Will India’s GDP turn positive by Q4FY21? Here’s what analysts say

The economic outlook has improved with the Q2 gross domestic product (GDP) print, which indicates faster normalisation of the activities during the quarter with a stronger than expected pickup.

Overall, India’s economy recovered faster than expected in the September quarter as a pick-up in manufacturing helped GDP clock a lower contraction of 7.5 per cent. The GDP had contracted by a record 23.9 per cent in the first quarter of 2020-21 fiscal (April 2020 to March 2021) as the coronavirus lockdown badly hit the economic activity.

Commenting on the figures, market watchers said that the GDP print was better than expected. However, sustainability is the key, especially after the festive season.

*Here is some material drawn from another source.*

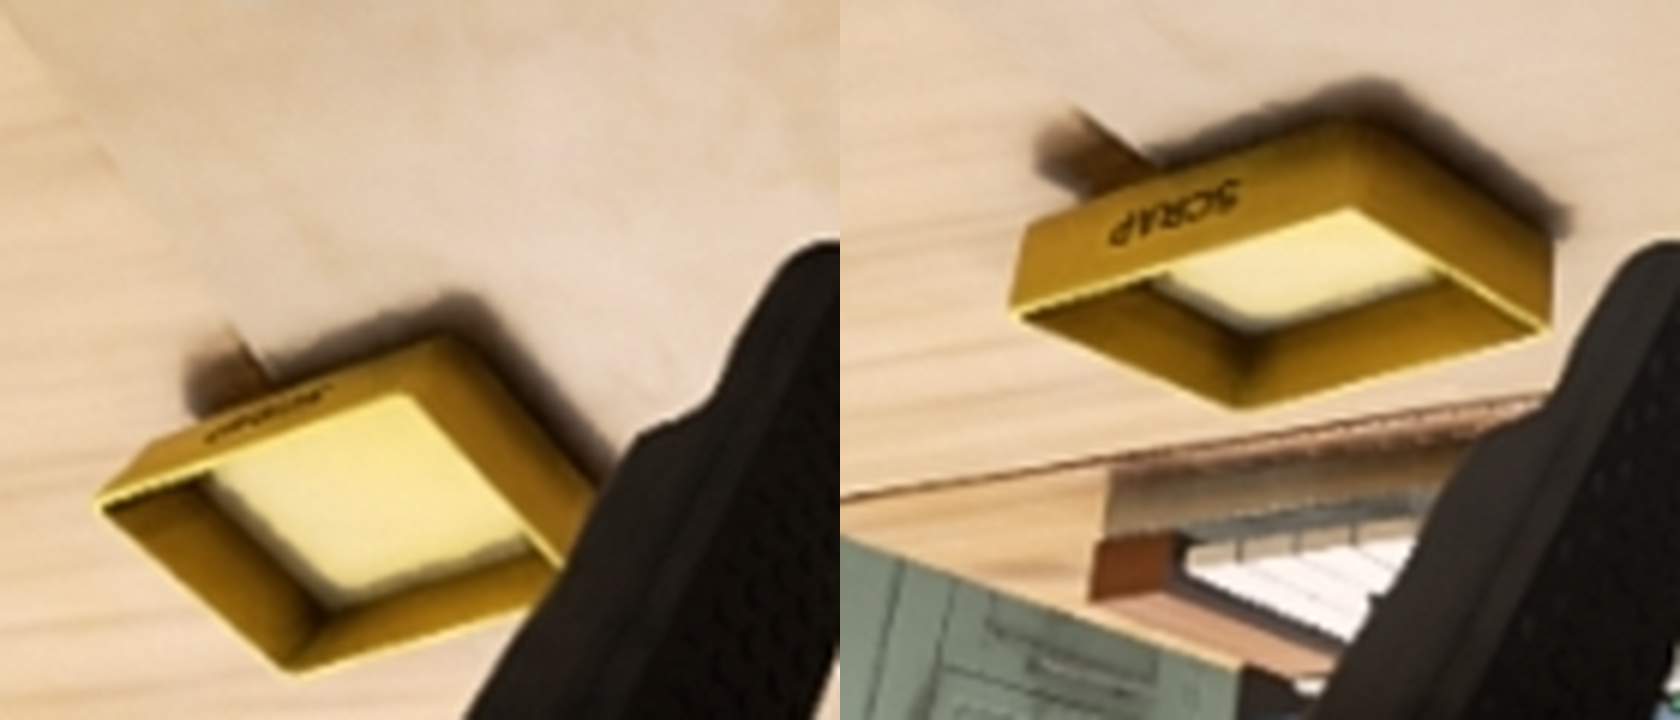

Here what economists and market experts said on the GDP figures:

Mihir Vora, Director & Chief Investment Officer, Max Life Insurance

India marked a technical recession with a Q2 real GDP contraction of -7.5 per cent and nominal GDP at -4 per cent. The number is marginally better than expectations and reflected unlocking of the economy, improvement in activity levels and pent-up demand. The number also may look higher as the initial estimates take into account data for larger companies, which have done better than the medium and small enterprises. The revised numbers including smaller company data may be a notch lower, but these will be available only after a few quarters.

Rural sector remained the bright spot. Good improvement in manufacturing was also a positive. On the expenditure side, as a proportion of GDP, private consumption as well as investments remained lower than pre-Covid levels.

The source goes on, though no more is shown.